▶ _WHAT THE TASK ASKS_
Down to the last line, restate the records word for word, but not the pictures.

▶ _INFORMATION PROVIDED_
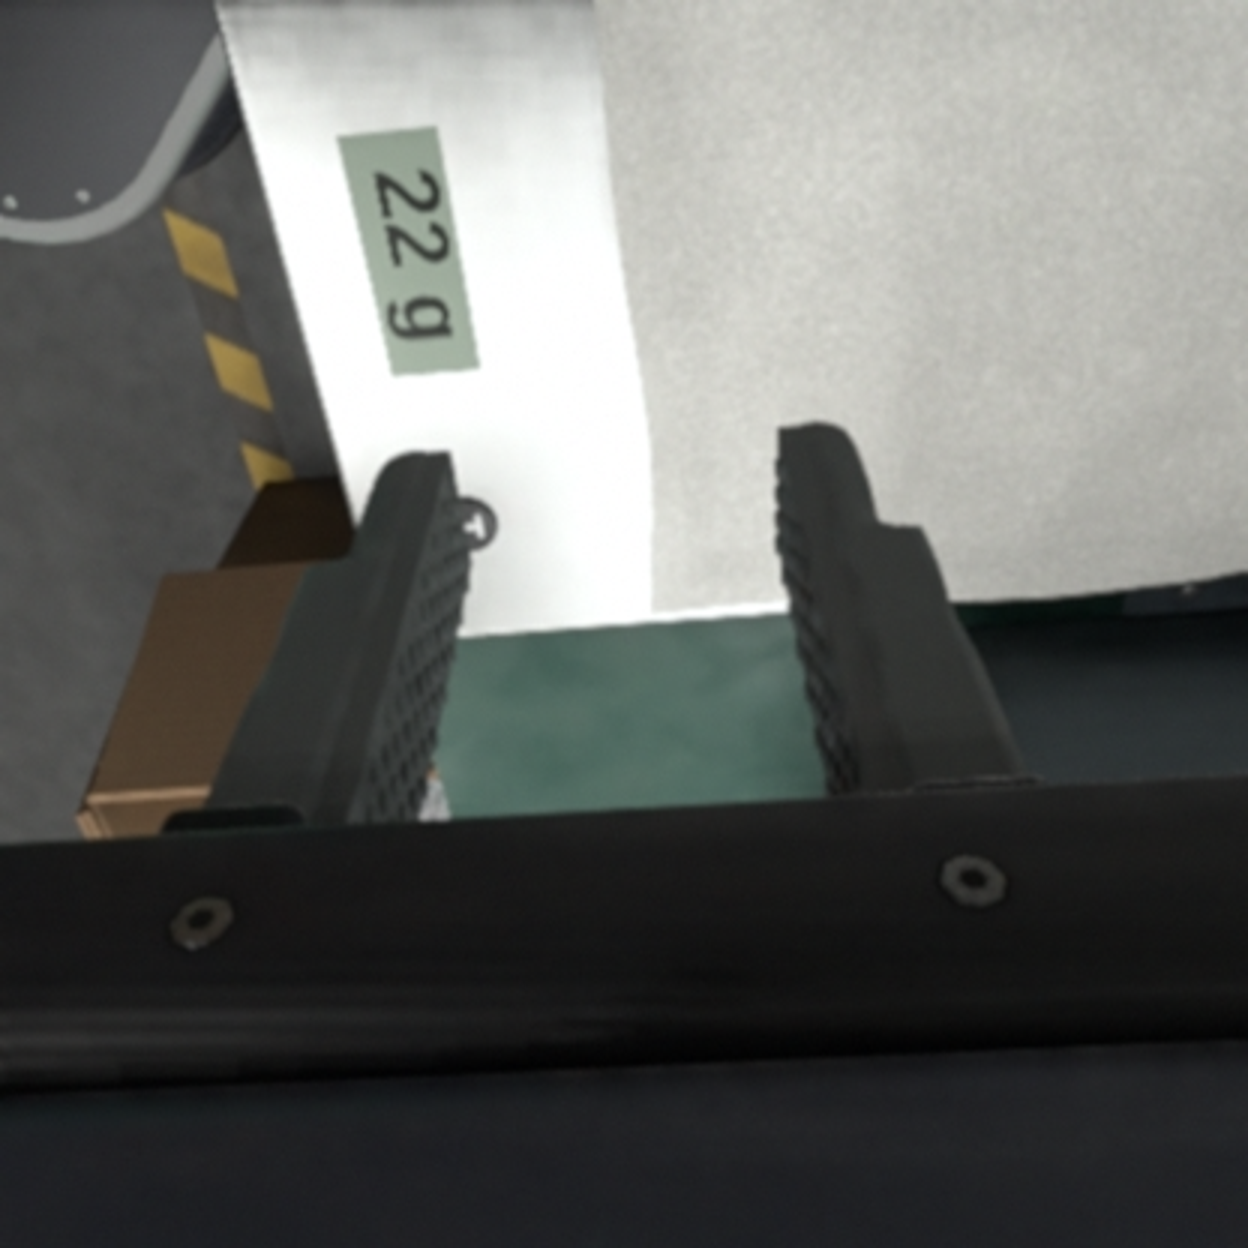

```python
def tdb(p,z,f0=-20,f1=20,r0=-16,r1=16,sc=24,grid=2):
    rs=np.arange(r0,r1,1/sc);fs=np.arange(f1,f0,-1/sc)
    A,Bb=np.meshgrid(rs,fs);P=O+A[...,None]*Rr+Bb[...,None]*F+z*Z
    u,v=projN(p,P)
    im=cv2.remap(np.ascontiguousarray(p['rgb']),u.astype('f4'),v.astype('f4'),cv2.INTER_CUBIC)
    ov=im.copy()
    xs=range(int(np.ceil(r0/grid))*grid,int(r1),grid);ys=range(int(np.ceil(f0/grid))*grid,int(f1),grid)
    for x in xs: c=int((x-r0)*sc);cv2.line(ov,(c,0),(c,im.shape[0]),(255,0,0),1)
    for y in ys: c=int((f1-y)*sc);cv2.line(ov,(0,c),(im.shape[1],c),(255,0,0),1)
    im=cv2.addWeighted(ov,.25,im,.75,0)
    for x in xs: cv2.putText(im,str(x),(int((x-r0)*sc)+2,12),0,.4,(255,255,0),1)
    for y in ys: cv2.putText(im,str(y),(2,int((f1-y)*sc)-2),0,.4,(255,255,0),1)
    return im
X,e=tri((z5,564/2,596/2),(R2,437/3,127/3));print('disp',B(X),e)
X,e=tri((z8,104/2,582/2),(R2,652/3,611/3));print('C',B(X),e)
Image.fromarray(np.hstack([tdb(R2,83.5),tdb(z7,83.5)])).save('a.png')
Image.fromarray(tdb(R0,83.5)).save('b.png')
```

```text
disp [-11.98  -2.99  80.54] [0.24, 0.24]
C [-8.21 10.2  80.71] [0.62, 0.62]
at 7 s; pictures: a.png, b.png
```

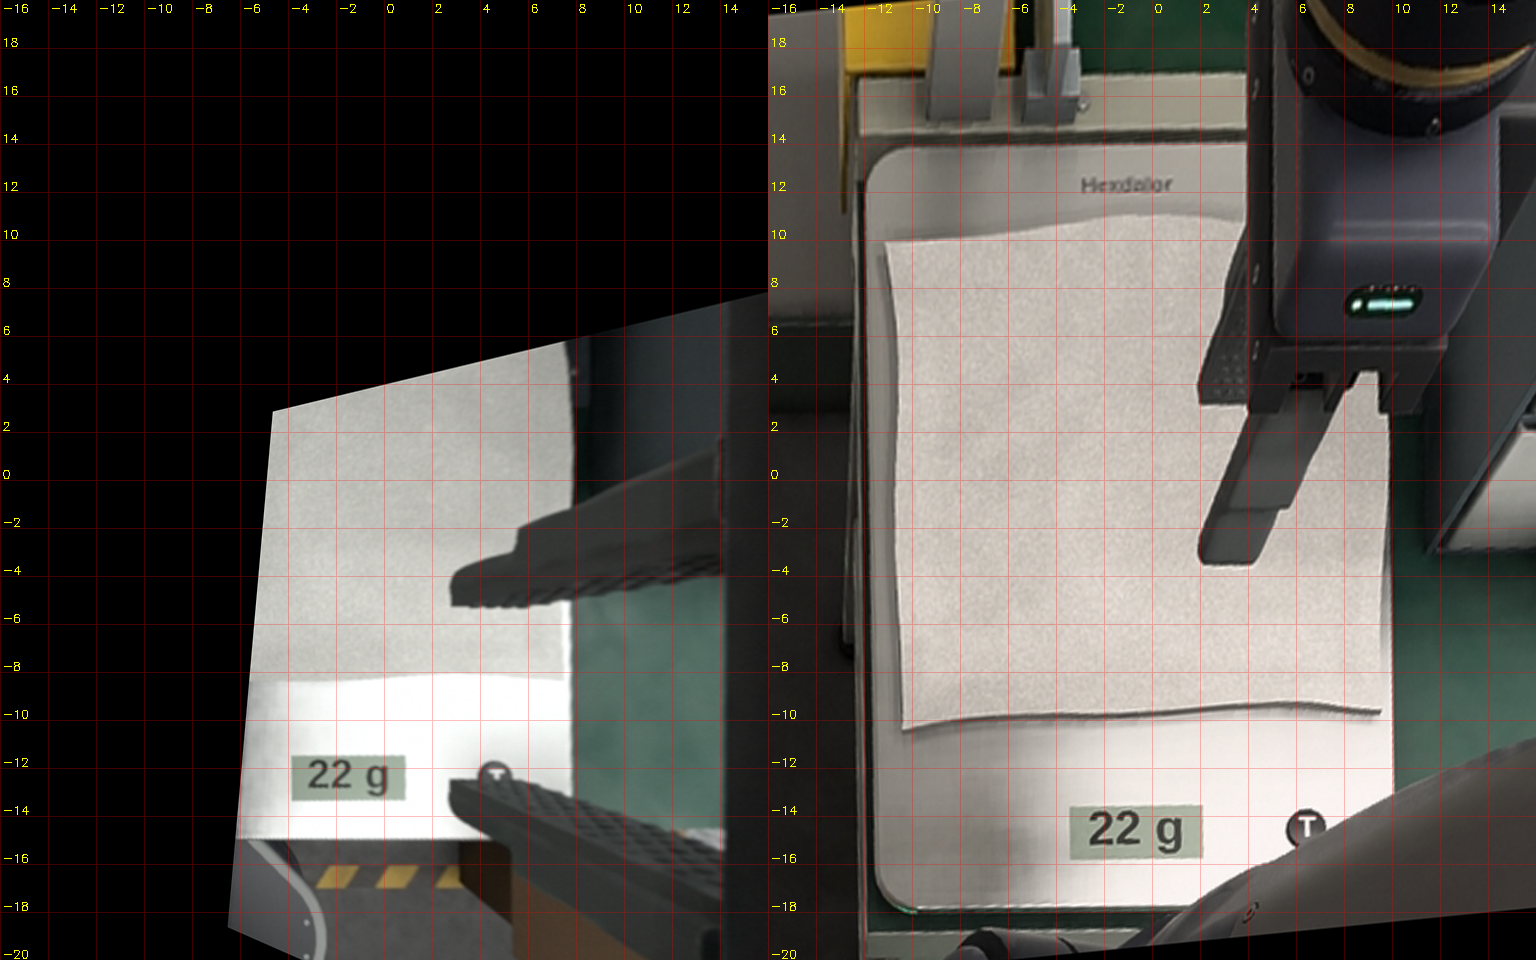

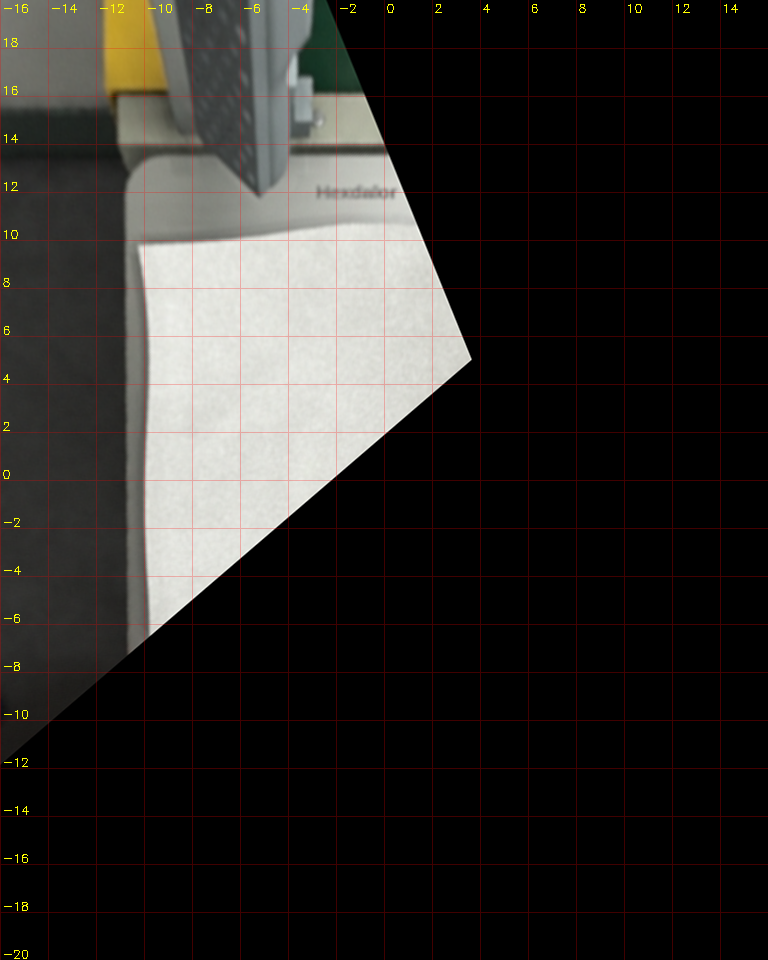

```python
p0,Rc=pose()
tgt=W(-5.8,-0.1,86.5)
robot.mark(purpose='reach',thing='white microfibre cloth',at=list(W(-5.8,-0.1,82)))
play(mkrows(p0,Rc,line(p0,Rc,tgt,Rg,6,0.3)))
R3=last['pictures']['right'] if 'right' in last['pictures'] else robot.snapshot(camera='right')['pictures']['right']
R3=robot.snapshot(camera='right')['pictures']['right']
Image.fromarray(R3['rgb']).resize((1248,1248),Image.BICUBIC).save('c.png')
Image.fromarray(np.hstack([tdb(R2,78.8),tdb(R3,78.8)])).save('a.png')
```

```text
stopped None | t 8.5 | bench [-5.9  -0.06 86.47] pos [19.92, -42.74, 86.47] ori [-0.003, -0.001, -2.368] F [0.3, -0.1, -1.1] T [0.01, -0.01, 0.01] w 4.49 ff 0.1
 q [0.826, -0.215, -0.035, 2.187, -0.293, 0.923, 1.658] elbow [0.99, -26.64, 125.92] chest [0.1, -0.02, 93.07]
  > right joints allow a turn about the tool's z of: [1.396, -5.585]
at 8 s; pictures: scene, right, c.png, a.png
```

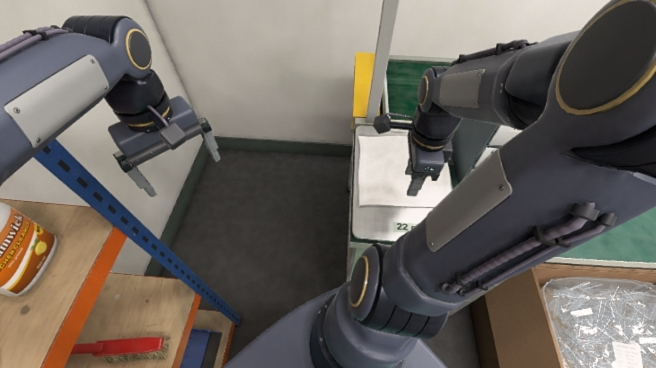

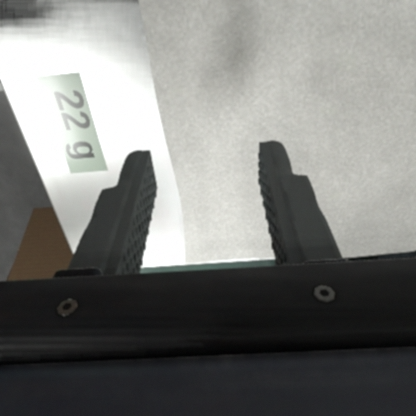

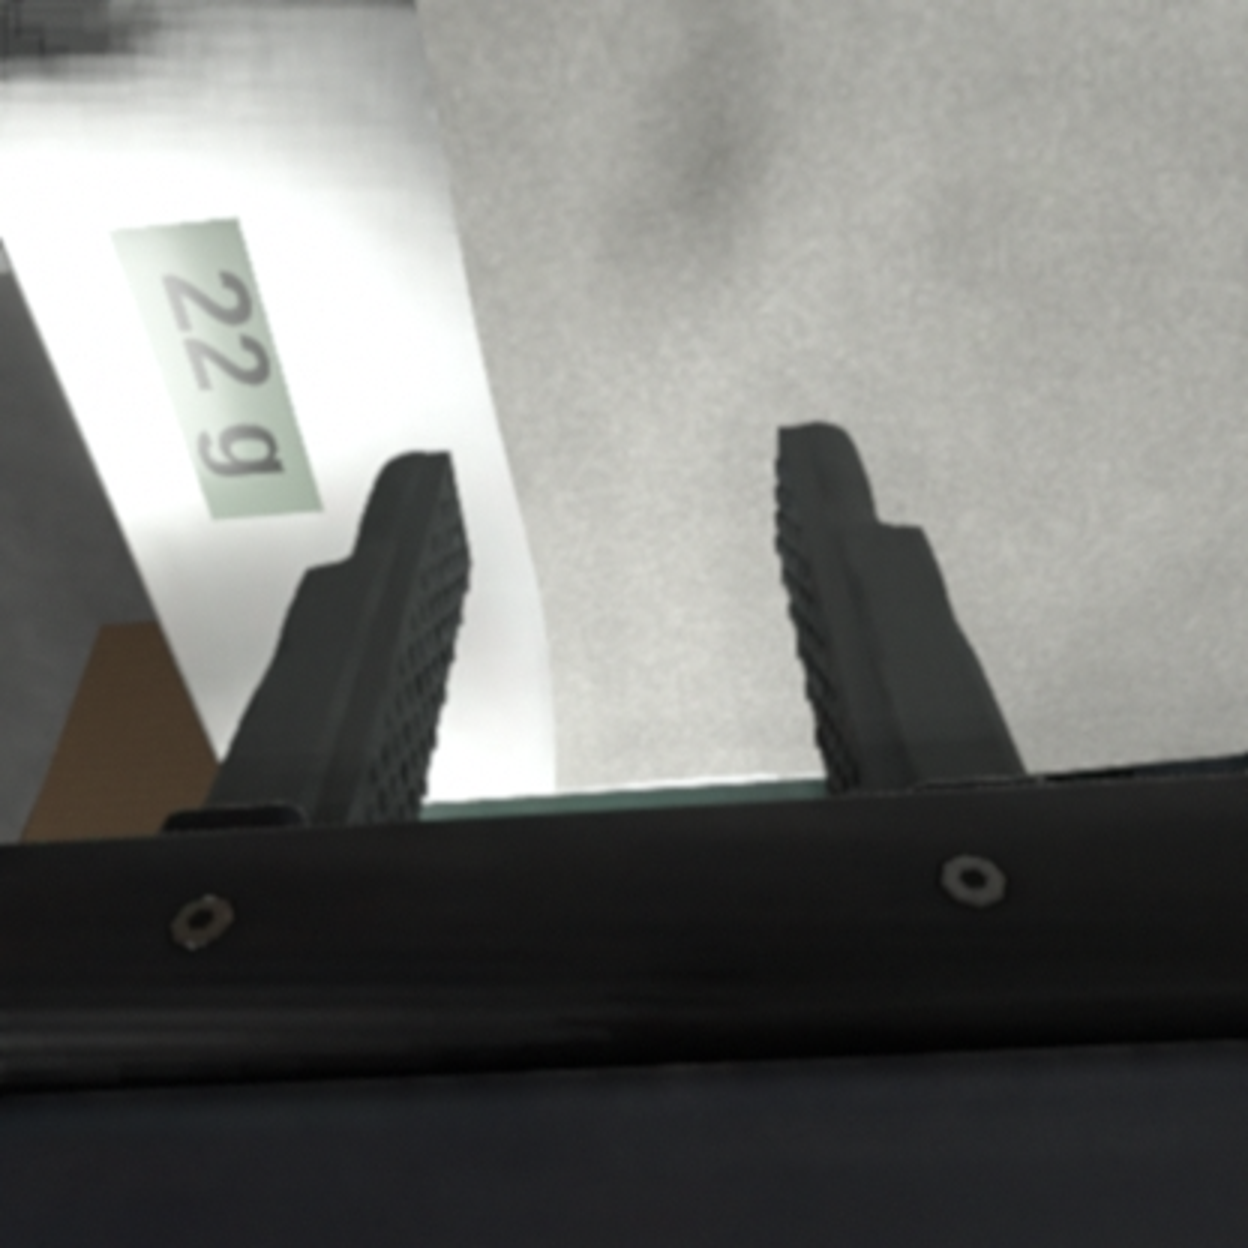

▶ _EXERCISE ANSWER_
```python
def tdb(p,z,f0=-20,f1=20,r0=-16,r1=16,sc=24,grid=2):
    rs=np.arange(r0,r1,1/sc);fs=np.arange(f1,f0,-1/sc)
    A,Bb=np.meshgrid(rs,fs);P=O+A[...,None]*Rr+Bb[...,None]*F+z*Z
    u,v=projN(p,P)
    im=cv2.remap(np.ascontiguousarray(p['rgb']),u.astype('f4'),v.astype('f4'),cv2.INTER_CUBIC)
    ov=im.copy()
    xs=range(int(np.ceil(r0/grid))*grid,int(r1),grid);ys=range(int(np.ceil(f0/grid))*grid,int(f1),grid)
    for x in xs: c=int((x-r0)*sc);cv2.line(ov,(c,0),(c,im.shape[0]),(255,0,0),1)
    for y in ys: c=int((f1-y)*sc);cv2.line(ov,(0,c),(im.shape[1],c),(255,0,0),1)
    im=cv2.addWeighted(ov,.25,im,.75,0)
    for x in xs: cv2.putText(im,str(x),(int((x-r0)*sc)+2,12),0,.4,(255,255,0),1)
    for y in ys: cv2.putText(im,str(y),(2,int((f1-y)*sc)-2),0,.4,(255,255,0),1)
    return im
X,e=tri((z5,564/2,596/2),(R2,437/3,127/3));print('disp',B(X),e)
X,e=tri((z8,104/2,582/2),(R2,652/3,611/3));print('C',B(X),e)
Image.fromarray(np.hstack([tdb(R2,83.5),tdb(z7,83.5)])).save('a.png')
Image.fromarray(tdb(R0,83.5)).save('b.png')
```

```text
disp [-11.98  -2.99  80.54] [0.24, 0.24]
C [-8.21 10.2  80.71] [0.62, 0.62]
at 7 s; pictures: a.png, b.png
```



```python
p0,Rc=pose()
tgt=W(-5.8,-0.1,86.5)
robot.mark(purpose='reach',thing='white microfibre cloth',at=list(W(-5.8,-0.1,82)))
play(mkrows(p0,Rc,line(p0,Rc,tgt,Rg,6,0.3)))
R3=last['pictures']['right'] if 'right' in last['pictures'] else robot.snapshot(camera='right')['pictures']['right']
R3=robot.snapshot(camera='right')['pictures']['right']
Image.fromarray(R3['rgb']).resize((1248,1248),Image.BICUBIC).save('c.png')
Image.fromarray(np.hstack([tdb(R2,78.8),tdb(R3,78.8)])).save('a.png')
```

```text
stopped None | t 8.5 | bench [-5.9  -0.06 86.47] pos [19.92, -42.74, 86.47] ori [-0.003, -0.001, -2.368] F [0.3, -0.1, -1.1] T [0.01, -0.01, 0.01] w 4.49 ff 0.1
 q [0.826, -0.215, -0.035, 2.187, -0.293, 0.923, 1.658] elbow [0.99, -26.64, 125.92] chest [0.1, -0.02, 93.07]
  > right joints allow a turn about the tool's z of: [1.396, -5.585]
at 8 s; pictures: scene, right, c.png, a.png
```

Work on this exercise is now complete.